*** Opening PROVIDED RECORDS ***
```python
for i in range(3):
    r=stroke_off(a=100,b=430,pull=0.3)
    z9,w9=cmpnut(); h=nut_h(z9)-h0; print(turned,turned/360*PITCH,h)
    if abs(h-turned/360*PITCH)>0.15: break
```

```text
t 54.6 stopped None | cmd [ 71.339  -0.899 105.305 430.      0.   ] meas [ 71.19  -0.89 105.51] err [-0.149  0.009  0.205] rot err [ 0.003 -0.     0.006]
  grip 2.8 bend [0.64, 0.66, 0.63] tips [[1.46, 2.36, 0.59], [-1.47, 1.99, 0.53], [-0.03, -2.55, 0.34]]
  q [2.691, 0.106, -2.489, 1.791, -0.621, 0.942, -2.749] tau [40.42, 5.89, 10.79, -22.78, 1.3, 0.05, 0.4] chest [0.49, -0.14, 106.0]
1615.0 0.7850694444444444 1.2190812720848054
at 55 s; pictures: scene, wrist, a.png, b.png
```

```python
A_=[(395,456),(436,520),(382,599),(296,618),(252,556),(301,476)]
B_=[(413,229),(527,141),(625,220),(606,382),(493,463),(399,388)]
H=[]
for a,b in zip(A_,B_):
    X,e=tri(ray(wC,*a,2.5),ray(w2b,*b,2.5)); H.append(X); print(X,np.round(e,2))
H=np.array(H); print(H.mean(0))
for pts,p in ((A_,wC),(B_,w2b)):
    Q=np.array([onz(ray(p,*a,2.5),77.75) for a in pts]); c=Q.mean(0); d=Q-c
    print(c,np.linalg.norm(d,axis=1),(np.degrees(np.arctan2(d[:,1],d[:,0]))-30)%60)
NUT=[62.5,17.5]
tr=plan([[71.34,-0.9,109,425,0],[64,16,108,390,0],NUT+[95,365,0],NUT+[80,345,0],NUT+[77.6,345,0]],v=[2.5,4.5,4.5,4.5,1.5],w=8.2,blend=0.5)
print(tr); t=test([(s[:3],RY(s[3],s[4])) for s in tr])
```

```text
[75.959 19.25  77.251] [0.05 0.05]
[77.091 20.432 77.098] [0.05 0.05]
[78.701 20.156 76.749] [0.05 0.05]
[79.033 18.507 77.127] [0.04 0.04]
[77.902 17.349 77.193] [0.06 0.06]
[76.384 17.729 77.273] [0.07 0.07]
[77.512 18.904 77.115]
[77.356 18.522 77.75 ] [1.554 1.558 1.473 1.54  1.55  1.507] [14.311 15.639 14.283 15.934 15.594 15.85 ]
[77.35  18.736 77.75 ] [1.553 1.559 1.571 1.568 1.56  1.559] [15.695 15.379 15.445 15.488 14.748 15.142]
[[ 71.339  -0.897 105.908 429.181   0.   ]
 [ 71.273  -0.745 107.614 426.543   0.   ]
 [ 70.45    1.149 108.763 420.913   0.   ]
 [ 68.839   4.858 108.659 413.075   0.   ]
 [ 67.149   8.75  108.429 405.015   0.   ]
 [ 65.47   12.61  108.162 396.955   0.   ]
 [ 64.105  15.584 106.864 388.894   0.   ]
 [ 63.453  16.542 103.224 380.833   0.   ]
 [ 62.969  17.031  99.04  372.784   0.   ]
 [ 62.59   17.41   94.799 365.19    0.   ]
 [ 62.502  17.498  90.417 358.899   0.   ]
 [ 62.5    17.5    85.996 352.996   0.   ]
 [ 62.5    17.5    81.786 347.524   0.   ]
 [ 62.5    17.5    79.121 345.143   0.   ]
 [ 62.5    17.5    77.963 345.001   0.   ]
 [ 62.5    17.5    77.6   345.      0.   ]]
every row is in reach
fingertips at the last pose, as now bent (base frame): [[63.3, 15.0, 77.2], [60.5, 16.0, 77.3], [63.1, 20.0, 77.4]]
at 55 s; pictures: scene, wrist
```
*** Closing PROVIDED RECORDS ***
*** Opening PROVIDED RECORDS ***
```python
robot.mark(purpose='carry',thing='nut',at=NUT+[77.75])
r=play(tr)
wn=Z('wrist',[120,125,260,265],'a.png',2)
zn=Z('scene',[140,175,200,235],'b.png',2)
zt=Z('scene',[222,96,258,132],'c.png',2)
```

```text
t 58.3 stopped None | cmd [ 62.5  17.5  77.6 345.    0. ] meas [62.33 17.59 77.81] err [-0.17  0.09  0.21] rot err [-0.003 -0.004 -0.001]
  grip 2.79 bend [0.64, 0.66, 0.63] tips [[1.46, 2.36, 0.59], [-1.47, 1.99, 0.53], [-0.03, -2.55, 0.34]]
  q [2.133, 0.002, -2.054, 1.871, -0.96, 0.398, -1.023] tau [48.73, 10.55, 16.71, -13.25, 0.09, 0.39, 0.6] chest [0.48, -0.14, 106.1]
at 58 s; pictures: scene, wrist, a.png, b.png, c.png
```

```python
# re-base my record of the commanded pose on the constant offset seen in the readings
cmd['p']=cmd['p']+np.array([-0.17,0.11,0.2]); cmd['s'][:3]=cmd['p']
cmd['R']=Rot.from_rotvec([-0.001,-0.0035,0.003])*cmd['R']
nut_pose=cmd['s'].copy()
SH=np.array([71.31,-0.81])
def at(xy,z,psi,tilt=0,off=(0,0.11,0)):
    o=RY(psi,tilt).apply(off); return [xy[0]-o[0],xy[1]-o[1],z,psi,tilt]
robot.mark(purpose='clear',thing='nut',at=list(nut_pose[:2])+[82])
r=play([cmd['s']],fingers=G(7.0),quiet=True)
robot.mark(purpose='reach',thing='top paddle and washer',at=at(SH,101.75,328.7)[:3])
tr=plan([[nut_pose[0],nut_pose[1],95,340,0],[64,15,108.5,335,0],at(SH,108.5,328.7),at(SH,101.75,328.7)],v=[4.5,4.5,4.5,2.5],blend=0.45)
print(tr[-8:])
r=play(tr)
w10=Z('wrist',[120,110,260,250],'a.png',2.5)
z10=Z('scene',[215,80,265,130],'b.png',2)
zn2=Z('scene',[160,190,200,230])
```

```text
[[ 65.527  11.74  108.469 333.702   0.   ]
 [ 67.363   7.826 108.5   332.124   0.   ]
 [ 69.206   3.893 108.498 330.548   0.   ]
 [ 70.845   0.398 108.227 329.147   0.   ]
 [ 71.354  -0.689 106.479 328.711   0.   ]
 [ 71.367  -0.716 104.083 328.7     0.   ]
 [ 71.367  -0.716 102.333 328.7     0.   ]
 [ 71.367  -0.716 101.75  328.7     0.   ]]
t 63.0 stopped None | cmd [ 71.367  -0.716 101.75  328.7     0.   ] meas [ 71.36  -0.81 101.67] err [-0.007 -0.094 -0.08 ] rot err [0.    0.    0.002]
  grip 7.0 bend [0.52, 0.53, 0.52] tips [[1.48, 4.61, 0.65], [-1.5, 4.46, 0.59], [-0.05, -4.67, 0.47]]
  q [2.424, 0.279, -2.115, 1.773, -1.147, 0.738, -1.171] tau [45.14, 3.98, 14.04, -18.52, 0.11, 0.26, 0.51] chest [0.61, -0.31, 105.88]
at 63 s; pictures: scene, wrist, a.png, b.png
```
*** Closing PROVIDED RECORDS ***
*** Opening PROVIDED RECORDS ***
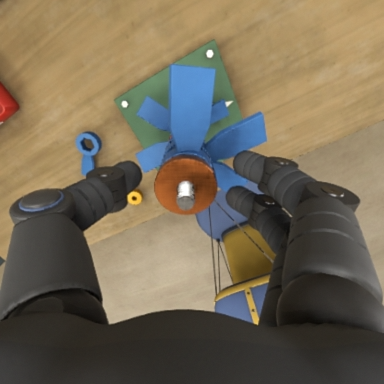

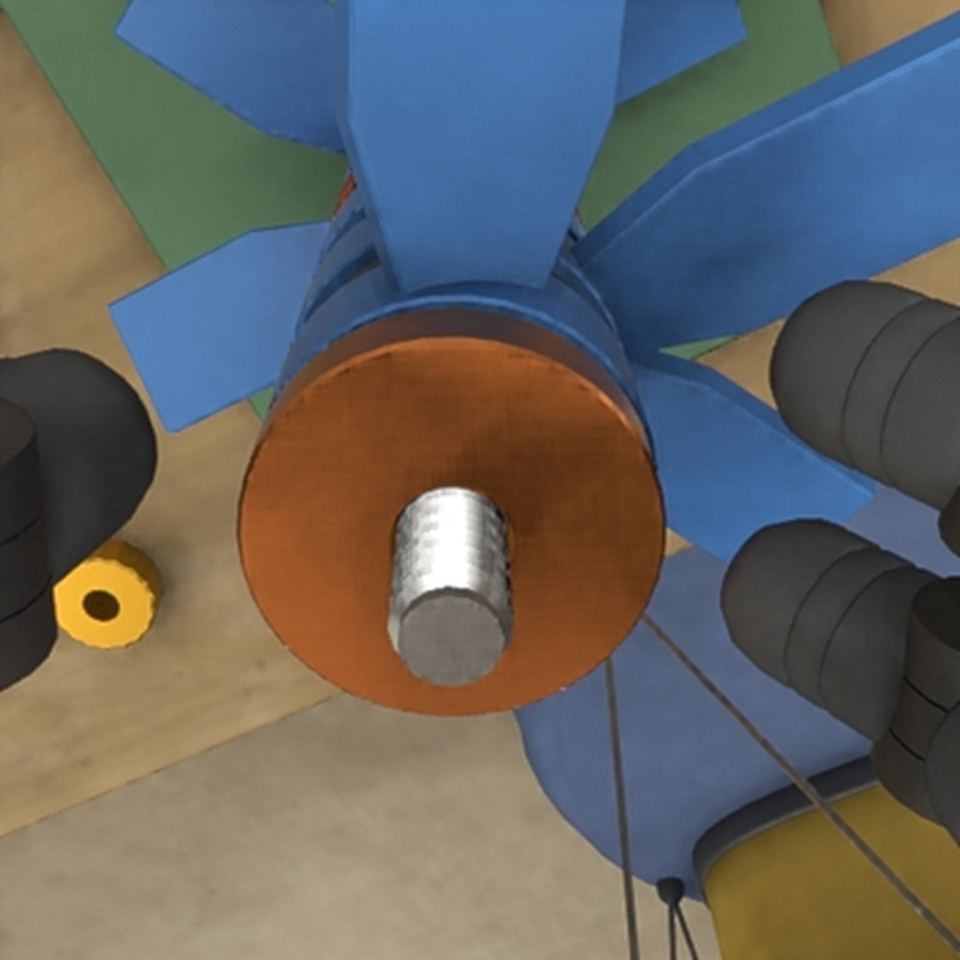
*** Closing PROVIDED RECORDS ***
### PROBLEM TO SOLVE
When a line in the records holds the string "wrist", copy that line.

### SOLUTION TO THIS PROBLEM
at 55 s; pictures: scene, wrist, a.png, b.png
at 55 s; pictures: scene, wrist
wn=Z('wrist',[120,125,260,265],'a.png',2)
at 58 s; pictures: scene, wrist, a.png, b.png, c.png
w10=Z('wrist',[120,110,260,250],'a.png',2.5)
at 63 s; pictures: scene, wrist, a.png, b.png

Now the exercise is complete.